Avec le tableau provenant du décor de l’hôtel Lambert (Paris, musée du Louvre) et celui récemment retrouvé provenant de l’hôtel Particelli, cette Justice vient donner un peu plus de consistance au corpus du premier séjour parisien de l’artiste. Sa restauration s’inscrit dans un « moment Romanelli », qui a touché la voûte de la galerie Mazarine, restaurée en 2018-2019, et surtout les plafonds de l’appartement d’été d’Anne d’Autriche au Louvre, récemment dévoilés après leur restauration. Exposée dès le mois prochain au pavillon de préfiguration au Petit Château de Sceaux, elle sera remontée à Saint-Cloud, dans la salle consacrée à l’art de peindre.
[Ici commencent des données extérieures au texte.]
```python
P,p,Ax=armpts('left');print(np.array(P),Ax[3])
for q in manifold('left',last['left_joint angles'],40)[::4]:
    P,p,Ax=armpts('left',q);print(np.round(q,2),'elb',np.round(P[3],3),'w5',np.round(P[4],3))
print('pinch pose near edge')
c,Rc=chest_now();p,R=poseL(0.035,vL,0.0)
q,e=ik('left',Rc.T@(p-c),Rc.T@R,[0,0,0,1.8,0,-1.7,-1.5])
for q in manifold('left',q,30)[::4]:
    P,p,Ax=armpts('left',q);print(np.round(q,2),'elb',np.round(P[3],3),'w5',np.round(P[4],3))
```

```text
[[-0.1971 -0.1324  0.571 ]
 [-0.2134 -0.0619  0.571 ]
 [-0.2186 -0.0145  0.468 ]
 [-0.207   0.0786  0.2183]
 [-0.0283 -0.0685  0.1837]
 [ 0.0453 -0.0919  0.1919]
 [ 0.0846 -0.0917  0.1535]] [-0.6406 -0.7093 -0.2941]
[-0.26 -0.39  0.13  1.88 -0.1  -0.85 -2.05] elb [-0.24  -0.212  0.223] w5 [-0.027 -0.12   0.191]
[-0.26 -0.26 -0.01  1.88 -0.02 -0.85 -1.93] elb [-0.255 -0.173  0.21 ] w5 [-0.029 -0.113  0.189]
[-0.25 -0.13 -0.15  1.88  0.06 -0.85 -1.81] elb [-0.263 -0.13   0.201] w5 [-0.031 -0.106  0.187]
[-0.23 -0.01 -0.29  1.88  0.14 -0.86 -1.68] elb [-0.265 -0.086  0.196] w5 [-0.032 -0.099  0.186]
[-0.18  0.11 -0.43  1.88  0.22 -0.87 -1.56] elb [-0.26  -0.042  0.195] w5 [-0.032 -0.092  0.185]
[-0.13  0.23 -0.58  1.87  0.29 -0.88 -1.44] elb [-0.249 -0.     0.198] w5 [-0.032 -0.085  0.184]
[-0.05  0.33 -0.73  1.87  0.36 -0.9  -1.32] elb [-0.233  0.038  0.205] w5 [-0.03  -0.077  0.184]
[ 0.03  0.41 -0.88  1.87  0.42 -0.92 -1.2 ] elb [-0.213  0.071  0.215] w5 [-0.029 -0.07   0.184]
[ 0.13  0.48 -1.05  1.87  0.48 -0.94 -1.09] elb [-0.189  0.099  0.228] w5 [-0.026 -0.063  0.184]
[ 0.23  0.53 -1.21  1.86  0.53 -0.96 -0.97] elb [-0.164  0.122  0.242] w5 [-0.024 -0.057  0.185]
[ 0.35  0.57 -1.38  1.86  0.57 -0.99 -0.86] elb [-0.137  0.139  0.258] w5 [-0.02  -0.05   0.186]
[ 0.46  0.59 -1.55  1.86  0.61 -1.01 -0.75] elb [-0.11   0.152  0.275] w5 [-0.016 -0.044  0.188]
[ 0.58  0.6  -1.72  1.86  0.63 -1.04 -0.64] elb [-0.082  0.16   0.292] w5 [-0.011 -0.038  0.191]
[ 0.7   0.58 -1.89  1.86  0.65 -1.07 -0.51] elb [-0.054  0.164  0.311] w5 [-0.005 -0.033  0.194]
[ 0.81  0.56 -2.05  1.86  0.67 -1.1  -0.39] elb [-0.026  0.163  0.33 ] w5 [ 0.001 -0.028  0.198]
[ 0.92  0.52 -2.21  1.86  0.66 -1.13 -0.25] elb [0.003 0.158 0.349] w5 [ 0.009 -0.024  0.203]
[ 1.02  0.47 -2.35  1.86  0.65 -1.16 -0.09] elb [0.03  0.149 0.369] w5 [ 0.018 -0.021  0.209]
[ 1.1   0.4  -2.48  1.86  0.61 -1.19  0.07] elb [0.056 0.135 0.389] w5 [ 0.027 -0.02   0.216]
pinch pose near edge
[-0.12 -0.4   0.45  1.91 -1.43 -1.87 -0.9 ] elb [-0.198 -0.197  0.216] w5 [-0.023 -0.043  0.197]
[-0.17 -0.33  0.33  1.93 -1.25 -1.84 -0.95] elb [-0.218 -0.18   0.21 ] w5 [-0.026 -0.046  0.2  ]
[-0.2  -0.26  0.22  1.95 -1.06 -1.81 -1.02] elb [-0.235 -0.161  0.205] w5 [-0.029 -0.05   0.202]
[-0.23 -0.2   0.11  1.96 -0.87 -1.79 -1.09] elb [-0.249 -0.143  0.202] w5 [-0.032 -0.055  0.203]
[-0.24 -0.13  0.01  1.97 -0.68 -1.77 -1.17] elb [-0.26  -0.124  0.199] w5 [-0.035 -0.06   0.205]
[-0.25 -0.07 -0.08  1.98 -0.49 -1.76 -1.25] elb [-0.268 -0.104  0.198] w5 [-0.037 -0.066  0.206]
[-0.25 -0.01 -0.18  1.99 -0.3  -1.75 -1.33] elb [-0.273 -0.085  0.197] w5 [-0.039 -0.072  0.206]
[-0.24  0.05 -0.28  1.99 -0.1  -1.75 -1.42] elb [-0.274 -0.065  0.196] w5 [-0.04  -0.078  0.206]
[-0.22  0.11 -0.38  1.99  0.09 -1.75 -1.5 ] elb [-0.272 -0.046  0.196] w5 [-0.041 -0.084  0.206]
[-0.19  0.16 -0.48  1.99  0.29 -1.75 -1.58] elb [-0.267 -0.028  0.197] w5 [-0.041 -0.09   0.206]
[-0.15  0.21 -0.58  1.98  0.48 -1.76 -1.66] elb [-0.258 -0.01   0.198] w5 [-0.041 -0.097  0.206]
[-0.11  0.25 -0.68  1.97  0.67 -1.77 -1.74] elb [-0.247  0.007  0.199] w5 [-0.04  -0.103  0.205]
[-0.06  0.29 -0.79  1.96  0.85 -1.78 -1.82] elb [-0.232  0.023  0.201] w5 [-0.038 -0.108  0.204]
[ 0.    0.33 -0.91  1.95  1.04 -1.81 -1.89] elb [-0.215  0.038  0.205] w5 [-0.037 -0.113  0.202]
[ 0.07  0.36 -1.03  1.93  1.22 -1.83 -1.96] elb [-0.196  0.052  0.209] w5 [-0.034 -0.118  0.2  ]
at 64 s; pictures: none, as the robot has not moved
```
L’Allégorie de la Justice de Romanelli permet ainsi au musée du Grand Siècle d’évoquer la figure de Mazarin, le décor disparu d’une célèbre demeure parisienne, mais encore la carrière française d’un grand peintre italien, acteur majeur des liens artistiques entre Rome et Paris, nouvelle Rome, au milieu du XVIIe siècle.

Bibliographie

Coll., Richelieu. Quatre siècles d’histoire architecturale au cœur de Paris, dir. Adrien Conraux et Christine Mengin, Paris, Bibliothèque nationale de France et Institut national d’histoire de l’art, 2017.

Bruno, Silvia, « Giovan Francesco Romanelli a Parigi : prime opere per Giulio Mazzarino », Paragone, nos 871-873, septembre-novembre 2022, p. 3-21.